With statewide data warehousing, it is possible for teachers to review student performance data in ELA and math going back for several years and pinpoint within a specific classroom, down to the student and standard levels, exactly where students have excelled and where they have struggled.
The Student Longitudinal Data System here in Georgia provides a similar level of detailed analysis over time. The key is ensuring that teachers have access to the SLDS and are trained to use it. Although GA teachers are not given access to released testing items in sufficient time to use them for purposes of instructional adjustment, the way that Massachusetts teachers always have been, they do have the Online Assessment System item bank to be able to generate their own diagnostic assessments using items developed in Georgia by fellow teachers and the State.
@ the other poster
Thank you for this current information regarding teacher use of testing items on computers. I can envision personnel hired within a school to generate such updated testing instructional items on computers for teachers, so that the teachers themselves do not have to spend hours of their own time plugging this info into the computers. After the computer resource person for the school updates the instructional testing data for each student, teachers would be able to pull this diagnostic information up for a whole class in a matter of seconds. Likewise, if teachers were allowed to plan together in a team approach for a group of 150 students in several teachers classes (while the students are outside in P. E. activities), the developed computer program would allow the teachers to team- generate instructional groupings that are homogeneous in instructional need, across several classes and even across several grades. As the teachers move students in their section of the building to other teachers’ classes for instructional pinpointed groupings, teachers overall would have much less differentiation to cover within their individual classes. (Five heads are better than one.) Teachers need the administrative flexibility to be able to structure this grouping design within the school, using the computer data as the intial genesis of the groupings with verbal input added. One last point: Confidential I Q scores should also be a part of this mix of data on the computer programs because students with lower IQs will, in general, not be able to move through concepts to mastery level as quickly as those students whose IQs are much higher. Because IQ can vary from year to year to some extent, these scores likewise should be confidentially updated.

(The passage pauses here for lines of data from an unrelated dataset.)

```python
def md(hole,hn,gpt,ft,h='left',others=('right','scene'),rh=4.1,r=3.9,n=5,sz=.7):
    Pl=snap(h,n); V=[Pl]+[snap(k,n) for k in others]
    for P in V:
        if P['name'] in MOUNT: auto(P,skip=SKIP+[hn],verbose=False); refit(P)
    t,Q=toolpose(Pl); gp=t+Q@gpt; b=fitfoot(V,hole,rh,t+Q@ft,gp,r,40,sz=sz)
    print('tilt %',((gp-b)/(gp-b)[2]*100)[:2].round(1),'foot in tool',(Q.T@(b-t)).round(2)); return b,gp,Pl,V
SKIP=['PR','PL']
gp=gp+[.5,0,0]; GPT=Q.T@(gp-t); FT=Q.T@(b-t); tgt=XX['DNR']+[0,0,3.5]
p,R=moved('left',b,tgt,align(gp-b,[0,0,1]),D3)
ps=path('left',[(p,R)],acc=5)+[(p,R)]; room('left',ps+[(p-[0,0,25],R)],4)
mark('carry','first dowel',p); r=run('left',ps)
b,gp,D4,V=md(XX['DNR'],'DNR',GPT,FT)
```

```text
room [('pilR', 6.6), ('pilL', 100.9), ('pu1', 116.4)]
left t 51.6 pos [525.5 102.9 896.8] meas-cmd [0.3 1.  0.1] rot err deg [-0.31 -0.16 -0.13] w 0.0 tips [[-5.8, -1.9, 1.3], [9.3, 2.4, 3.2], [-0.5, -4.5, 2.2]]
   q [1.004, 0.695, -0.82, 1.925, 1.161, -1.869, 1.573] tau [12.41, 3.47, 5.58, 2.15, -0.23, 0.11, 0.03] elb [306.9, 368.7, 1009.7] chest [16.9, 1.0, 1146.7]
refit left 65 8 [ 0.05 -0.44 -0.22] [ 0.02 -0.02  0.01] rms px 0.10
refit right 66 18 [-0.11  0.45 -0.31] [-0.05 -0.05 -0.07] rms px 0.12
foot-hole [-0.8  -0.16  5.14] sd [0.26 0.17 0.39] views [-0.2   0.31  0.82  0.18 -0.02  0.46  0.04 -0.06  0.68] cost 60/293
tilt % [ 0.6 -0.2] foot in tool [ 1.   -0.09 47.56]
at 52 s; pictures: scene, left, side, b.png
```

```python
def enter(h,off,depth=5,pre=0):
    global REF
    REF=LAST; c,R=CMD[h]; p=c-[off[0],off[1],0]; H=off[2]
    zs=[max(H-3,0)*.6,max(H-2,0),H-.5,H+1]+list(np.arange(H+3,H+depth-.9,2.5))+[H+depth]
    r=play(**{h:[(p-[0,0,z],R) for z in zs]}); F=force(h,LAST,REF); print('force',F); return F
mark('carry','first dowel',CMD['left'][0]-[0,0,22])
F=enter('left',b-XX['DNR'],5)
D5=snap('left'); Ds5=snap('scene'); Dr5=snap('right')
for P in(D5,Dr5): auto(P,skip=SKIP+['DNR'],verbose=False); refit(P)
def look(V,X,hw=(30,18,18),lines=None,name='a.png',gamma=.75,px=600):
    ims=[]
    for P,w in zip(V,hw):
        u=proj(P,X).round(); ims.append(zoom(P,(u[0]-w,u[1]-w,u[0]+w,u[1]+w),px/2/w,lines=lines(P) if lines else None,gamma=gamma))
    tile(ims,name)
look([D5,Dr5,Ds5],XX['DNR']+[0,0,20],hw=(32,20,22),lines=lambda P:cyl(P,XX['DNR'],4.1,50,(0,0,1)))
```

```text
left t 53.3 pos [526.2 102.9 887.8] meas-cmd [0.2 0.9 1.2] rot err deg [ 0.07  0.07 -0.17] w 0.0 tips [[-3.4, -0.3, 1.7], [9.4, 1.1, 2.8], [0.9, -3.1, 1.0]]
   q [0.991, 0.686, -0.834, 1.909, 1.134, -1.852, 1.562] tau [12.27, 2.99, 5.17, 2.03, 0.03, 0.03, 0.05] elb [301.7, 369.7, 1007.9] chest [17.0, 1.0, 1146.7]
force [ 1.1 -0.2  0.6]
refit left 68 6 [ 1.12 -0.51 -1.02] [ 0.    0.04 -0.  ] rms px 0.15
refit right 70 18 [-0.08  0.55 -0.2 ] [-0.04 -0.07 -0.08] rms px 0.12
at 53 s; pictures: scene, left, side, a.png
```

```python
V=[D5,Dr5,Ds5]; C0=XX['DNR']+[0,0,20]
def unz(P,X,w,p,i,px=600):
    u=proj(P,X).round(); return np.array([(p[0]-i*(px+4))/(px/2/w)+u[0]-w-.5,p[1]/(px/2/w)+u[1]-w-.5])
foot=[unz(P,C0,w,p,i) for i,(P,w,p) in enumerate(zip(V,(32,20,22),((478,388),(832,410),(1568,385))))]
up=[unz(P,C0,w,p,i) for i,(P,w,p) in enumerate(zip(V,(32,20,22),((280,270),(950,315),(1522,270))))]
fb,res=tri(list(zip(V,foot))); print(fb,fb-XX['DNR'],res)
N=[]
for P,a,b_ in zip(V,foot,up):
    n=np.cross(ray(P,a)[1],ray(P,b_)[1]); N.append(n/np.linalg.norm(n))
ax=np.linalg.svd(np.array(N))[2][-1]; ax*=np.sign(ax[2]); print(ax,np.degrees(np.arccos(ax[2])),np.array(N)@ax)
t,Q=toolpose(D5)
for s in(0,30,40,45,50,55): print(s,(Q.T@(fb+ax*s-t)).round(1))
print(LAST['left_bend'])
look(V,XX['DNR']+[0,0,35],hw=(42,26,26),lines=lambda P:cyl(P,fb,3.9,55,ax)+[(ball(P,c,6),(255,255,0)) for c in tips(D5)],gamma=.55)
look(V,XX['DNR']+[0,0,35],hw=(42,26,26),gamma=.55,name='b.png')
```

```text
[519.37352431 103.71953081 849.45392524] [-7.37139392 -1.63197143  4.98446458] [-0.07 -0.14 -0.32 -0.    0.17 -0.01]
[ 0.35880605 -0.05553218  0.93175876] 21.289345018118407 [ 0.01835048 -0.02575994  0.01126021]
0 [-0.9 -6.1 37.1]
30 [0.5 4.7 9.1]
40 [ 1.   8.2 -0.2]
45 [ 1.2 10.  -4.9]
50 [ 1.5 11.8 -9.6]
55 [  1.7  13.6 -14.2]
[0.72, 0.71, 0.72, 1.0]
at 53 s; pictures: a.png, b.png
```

I hired a Director of Data Operations to oversee these processes and free teachers up to use the information to refine their teaching. Our student information systems vendor has been engaged to do the data entry legwork so teachers don’t have to. The Director will train instructional staff on how to generate the types of reports teachers need to be able to identify specific students in need of specific remediation so that teachers are able to group students accordingly. The Director also will produce reports so that instructional leadership administrators are able to analyze data and see trends to share with the teaching staff.